METO has already been investigated by the state’s Ombudsman for Mental Health and Developmental Disabilities, which found a practice of abuse at the facility. Among its findings released in fall 2008, the ombudsman reported that documents in individual records revealed that people were being routinely restrained in a prone face-down position and placed in metal handcuffs and leg hobbles. In at least one case, a client that the metal handcuffs and leg hobbles were secured together behind the person, further immobilizing the arms and legs, reported it to the ombudsman staff. Some individuals were restrained with a waist belt restraint that cuffed their hands to their waist. An individual with an unsteady gait was routinely placed in this type of restraint, putting that person at risk of injury if they should fall.

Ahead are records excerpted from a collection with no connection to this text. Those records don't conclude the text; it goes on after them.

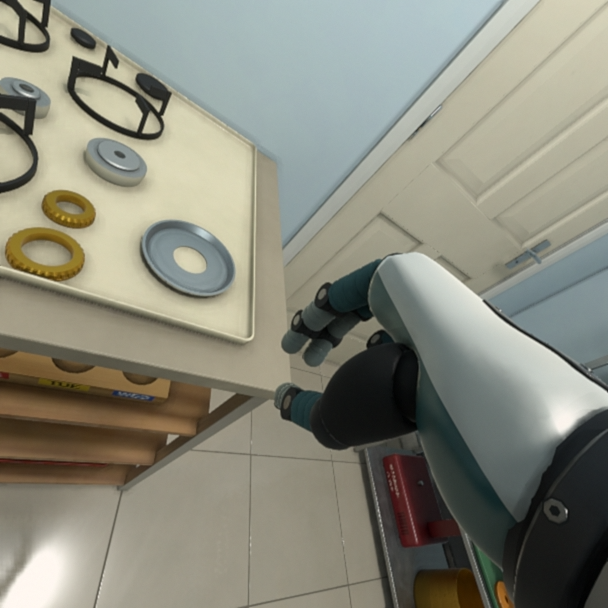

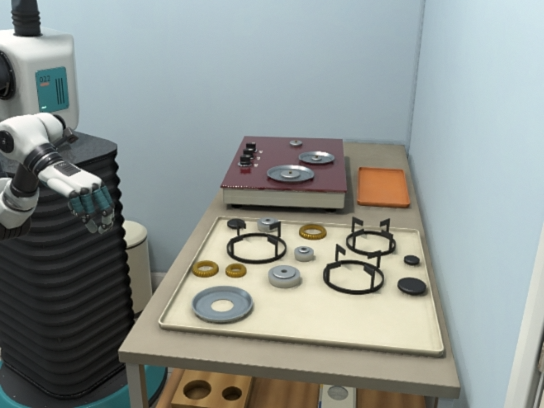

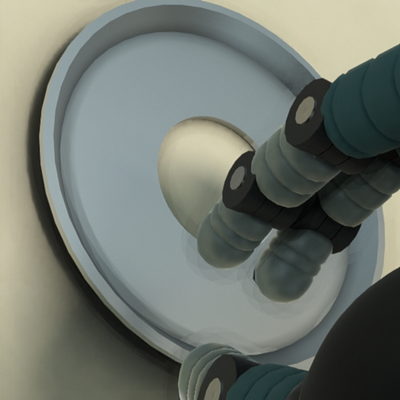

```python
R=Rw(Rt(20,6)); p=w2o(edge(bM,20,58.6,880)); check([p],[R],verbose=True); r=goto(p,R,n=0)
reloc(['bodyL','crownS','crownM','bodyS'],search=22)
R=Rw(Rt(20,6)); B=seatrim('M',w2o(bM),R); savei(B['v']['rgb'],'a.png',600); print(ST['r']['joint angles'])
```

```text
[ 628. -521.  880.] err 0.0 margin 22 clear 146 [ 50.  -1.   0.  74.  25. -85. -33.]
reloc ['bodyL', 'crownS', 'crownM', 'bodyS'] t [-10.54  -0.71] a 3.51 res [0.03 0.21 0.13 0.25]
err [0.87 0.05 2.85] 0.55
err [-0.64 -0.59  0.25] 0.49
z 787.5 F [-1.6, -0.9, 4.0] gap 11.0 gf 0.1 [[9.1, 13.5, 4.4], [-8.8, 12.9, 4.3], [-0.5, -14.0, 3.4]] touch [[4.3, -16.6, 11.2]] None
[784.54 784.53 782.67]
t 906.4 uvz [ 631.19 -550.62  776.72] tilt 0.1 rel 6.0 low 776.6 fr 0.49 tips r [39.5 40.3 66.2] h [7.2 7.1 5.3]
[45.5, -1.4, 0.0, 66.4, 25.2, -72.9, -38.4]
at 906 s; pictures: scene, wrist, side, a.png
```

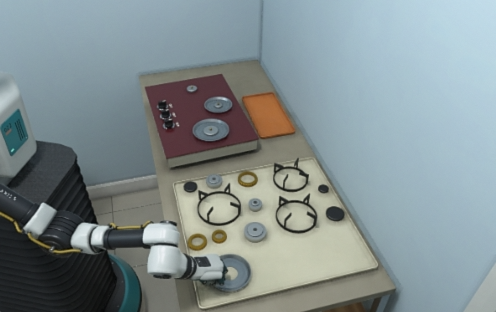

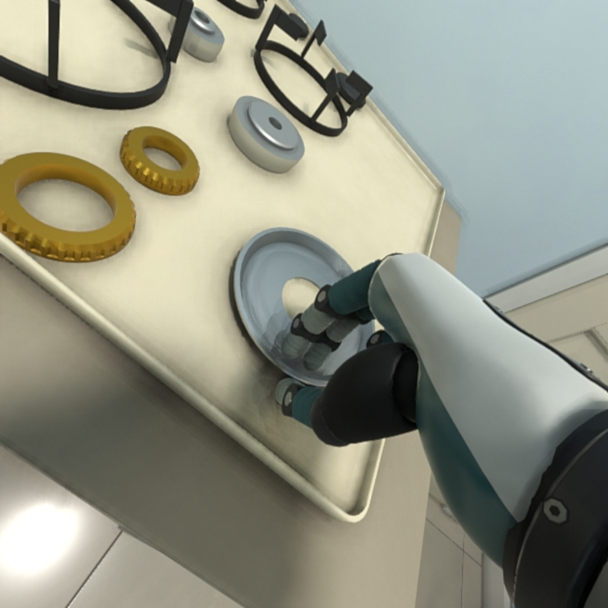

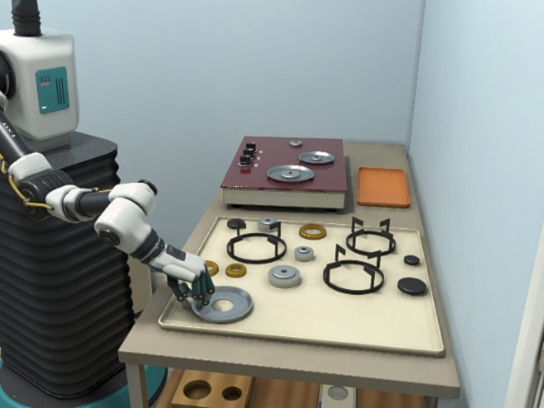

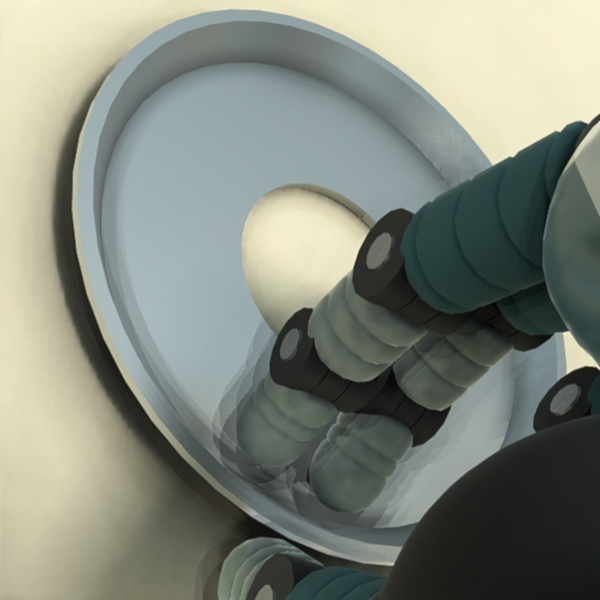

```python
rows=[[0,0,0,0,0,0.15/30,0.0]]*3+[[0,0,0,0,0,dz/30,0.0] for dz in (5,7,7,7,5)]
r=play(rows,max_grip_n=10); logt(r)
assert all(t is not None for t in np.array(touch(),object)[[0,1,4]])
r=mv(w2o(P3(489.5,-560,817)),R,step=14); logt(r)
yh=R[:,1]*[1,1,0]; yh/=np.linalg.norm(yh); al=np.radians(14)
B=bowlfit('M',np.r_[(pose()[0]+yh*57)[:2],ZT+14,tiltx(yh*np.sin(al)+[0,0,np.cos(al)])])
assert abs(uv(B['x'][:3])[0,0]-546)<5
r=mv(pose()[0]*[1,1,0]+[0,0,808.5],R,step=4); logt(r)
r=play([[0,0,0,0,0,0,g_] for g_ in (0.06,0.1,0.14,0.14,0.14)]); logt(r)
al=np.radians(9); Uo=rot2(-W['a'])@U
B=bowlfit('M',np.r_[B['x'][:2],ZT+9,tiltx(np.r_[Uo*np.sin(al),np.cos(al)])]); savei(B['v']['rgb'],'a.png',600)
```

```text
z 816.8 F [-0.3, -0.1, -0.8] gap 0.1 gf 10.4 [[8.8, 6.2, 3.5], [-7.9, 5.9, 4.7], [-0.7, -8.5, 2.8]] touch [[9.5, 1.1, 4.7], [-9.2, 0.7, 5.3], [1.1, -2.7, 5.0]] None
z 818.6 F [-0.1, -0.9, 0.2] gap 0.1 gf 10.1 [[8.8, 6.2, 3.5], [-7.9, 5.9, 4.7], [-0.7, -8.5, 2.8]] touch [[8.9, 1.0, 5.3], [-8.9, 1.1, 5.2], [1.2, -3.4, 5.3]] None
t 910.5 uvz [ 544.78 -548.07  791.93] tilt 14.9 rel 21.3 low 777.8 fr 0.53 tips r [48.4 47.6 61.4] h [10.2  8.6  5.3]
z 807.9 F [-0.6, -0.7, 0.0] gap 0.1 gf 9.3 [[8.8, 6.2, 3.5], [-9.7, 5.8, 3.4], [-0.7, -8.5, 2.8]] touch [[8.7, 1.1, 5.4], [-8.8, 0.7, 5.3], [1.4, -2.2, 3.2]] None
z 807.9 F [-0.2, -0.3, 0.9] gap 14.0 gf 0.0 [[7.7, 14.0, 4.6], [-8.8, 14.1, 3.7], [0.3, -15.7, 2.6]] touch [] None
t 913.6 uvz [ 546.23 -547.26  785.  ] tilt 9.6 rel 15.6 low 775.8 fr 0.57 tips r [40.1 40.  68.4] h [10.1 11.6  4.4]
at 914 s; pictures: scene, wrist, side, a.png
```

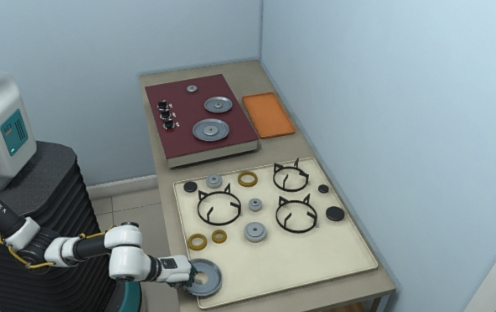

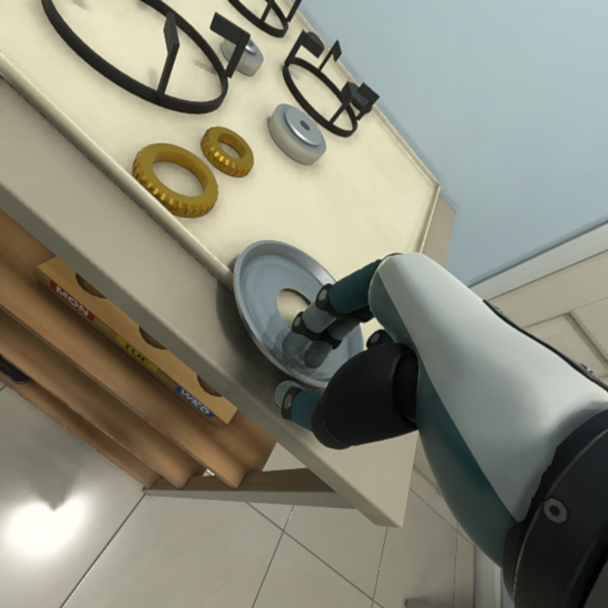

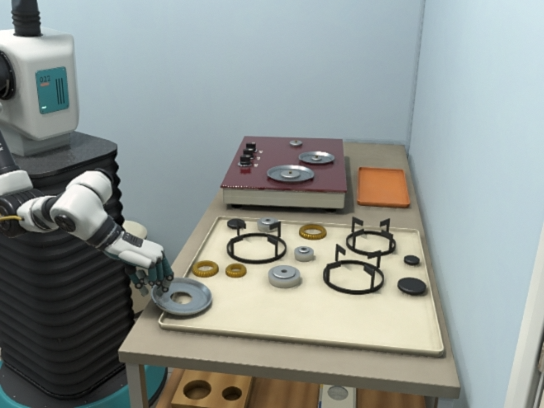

METO policies stated that a person was not to be restrained for more than 50 minutes. But that practice was apparently not followed. Ombudsman office staff found numerous examples of documented incidents where after 50 minutes in a restraint, staff would continue the restraint but document it on a different restraint use form, sometimes with no indication that it was a continuation of the previous restraint. Documentation also revealed that in most cases where restraints were used the person was calm and cooperative about going into the restraint but began to struggle, cry and yell once they were restraints. In some cases, clients appeared conditioned to “assume the position” for application of restraints where they would lie on the floor and put their hands behind their back without resistance. The ombudsman also found METO failed to attempt any alternatives to avoid using restraints; the length of time some patients were restrained exceed even METO’s own guidelines; and the agencies that had protective obligations for METO patients or responsibility to serve as checks and balances over the actions of the program failed to protect the patients or turned a blind eye to the problem.